Мой приятель и в некотором роде коллега Масахира в умеренном состоянии утверждал, что разворот Земли в плоскость отнюдь не поэтическая гипербола, так оно и есть на самом деле. Случившаяся Война повредила пространственную механику, и Земля теперь сплющена, как блюдо. В неумеренном состоянии Масахира строил яхту с намерением отправиться на восток и увидеть все собственными глазами. Иногда я ему помогал. Яхту удалось спустить в воду, впрочем, довольно быстро Масахира ее сжег по пьяни, и в поход мы не отправились. Чтобы утешить Масахиру, я через своего дядю, вхожего в определенные круги, добыл спутниковую карту Западного полушария. Масахира объявил ее подделкой и заговором. Сплющивание Земли открывало новые горизонты для астронавтики – теперь можно было запускать корабли с ребра земного диска, так гораздо легче и экономичнее, и он уверен, правительство уже потихоньку бежит. А карту какую угодно можно нарисовать.
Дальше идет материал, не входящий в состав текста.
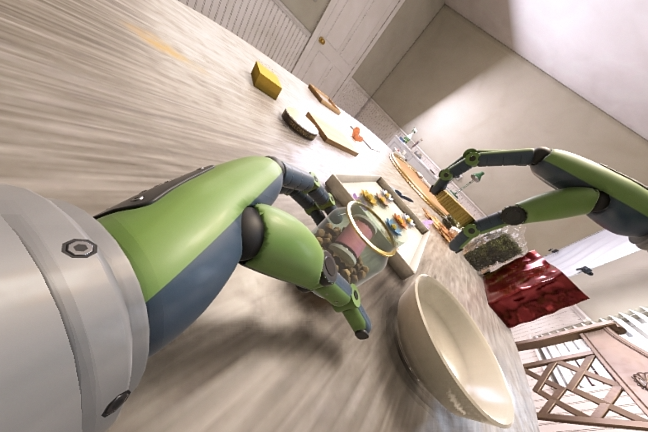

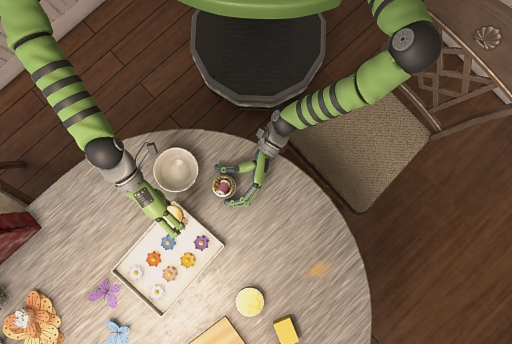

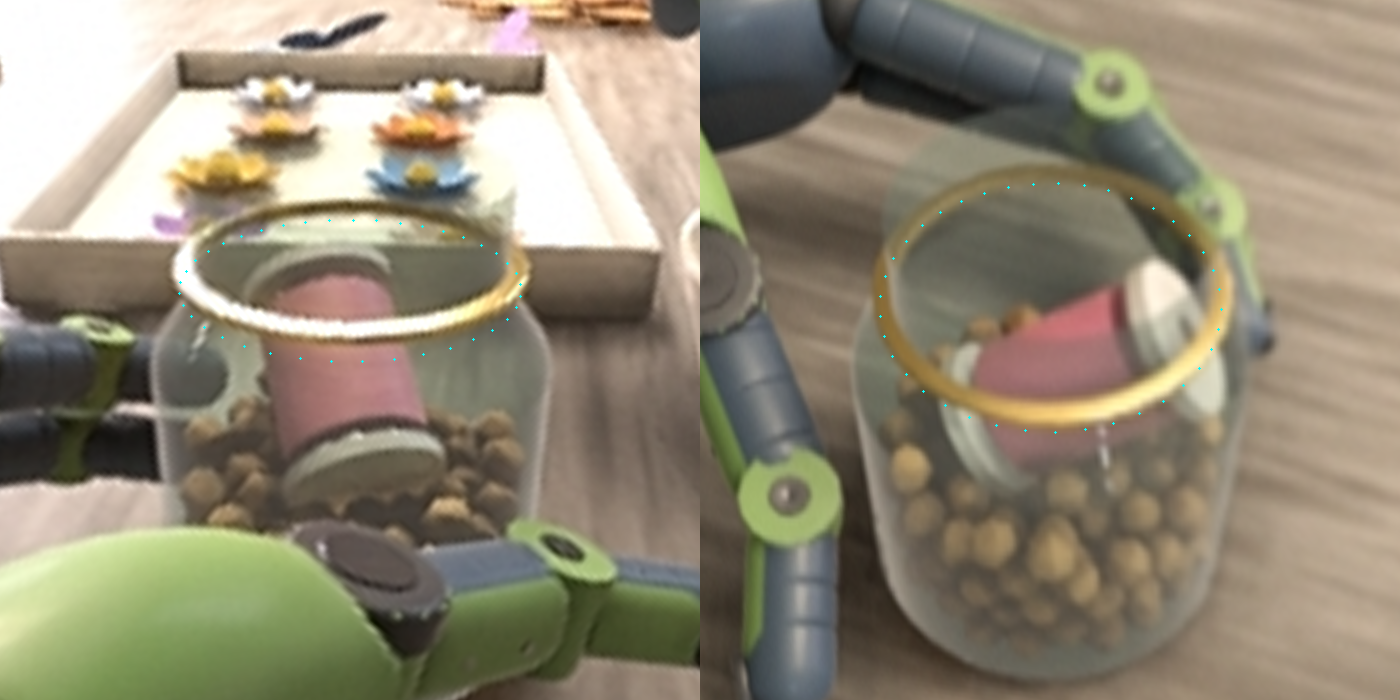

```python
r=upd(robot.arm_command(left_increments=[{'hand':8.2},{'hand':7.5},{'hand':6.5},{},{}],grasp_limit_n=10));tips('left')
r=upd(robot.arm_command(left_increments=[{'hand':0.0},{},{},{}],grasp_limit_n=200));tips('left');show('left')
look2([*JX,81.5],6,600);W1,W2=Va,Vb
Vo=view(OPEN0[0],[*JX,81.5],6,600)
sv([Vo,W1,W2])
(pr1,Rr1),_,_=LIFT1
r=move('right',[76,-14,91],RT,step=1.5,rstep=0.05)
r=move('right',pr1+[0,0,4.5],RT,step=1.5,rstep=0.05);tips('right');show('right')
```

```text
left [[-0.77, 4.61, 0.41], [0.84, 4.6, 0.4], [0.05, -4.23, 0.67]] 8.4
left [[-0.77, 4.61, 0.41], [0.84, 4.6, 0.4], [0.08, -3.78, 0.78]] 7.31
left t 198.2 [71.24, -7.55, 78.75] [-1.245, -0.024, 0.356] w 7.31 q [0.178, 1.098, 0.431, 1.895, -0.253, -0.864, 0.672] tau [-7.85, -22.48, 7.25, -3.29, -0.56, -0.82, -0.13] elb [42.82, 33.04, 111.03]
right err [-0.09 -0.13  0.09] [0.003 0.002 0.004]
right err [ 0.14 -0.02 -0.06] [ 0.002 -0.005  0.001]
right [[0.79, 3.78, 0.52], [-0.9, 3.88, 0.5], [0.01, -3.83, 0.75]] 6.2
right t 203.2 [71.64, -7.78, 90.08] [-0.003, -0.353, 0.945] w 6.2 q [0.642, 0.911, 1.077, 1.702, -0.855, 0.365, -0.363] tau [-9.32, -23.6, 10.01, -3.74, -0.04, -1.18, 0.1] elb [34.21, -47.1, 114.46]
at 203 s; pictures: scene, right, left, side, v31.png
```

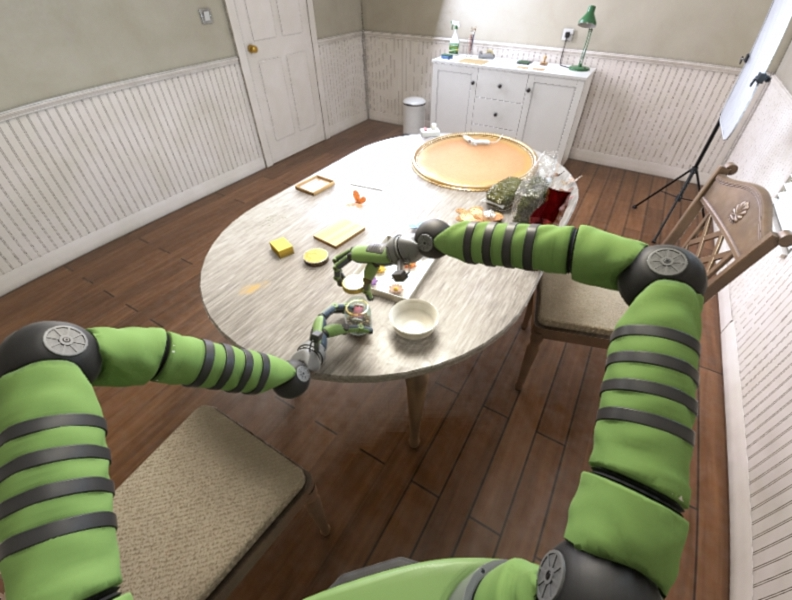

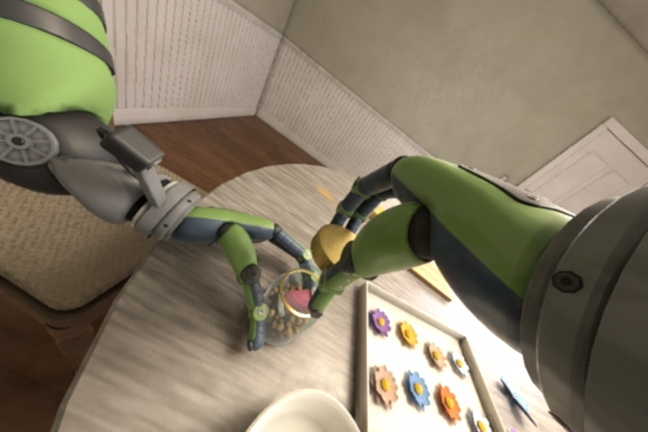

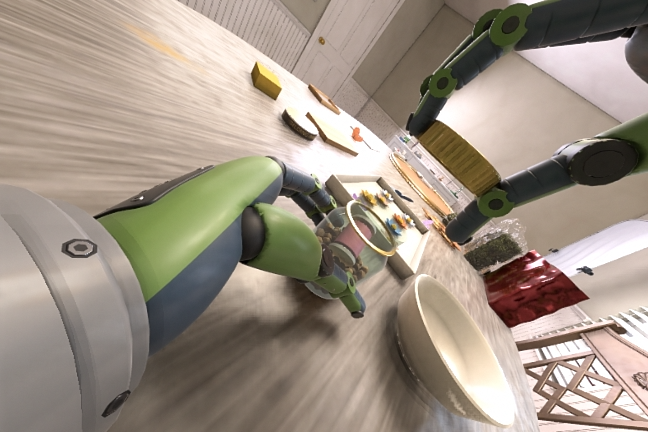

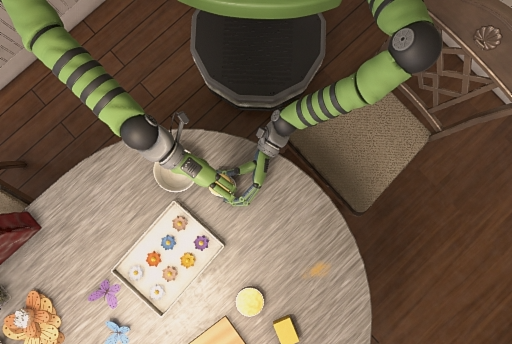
Я проснулся поздно в тот день. От подоконника к полу протянулись похожие на клыки сосульки – погода с рассвета опять волновалась, на берег накатывала теплая солнечная волна, за ней приходил заморозок, затем снова солнце. Я нащупал на полу топор и кинул в сосульки, но попал только в левую, она разбилась, и по полу раскатились ледышки. Некоторое время я лежал, раздумывая, стоит ли подниматься. Сегодня я должен был идти в редакцию еженедельника за гонораром и есть мясо, но Масахира позвонил и сказал, что выпуск не разошелся до конца, гонорара нет, но у него есть идеи. Впрочем, о них он намерен переговорить лично.
Пришлось просыпаться.
Я поднялся, погулял по комнате, пнул подвернувшегося краба, выглянул в окно. На крыльце под окном энергично ссорились две старухи. Они жили здесь давно, однако их имен я до сих пор не знал, одна была чуть повыше и свирепее лицом. Высокая старуха кричала про то, что оба ее мужа погибли на Войне, а пособие она получает точно такое же, как низкая старуха, у которой на Войне погиб всего лишь один муж, да и тот горбатый. Низкая старуха отвечала, что мужи высокой старухи были негодными, за таких хоть за пять штук надо одно пособие платить, а ее горбатый был ого-го. Я подозревал, что они затеяли эту ссору нарочно – на прошлой неделе старухи разбудили меня своей бранью, и я спросонья швырнул в них поленом из прессованных опилок. Старухи замолчали, скоро из труб их печек потянулся дымок. Так что сегодня не будет им полена, пусть хоть заругаются.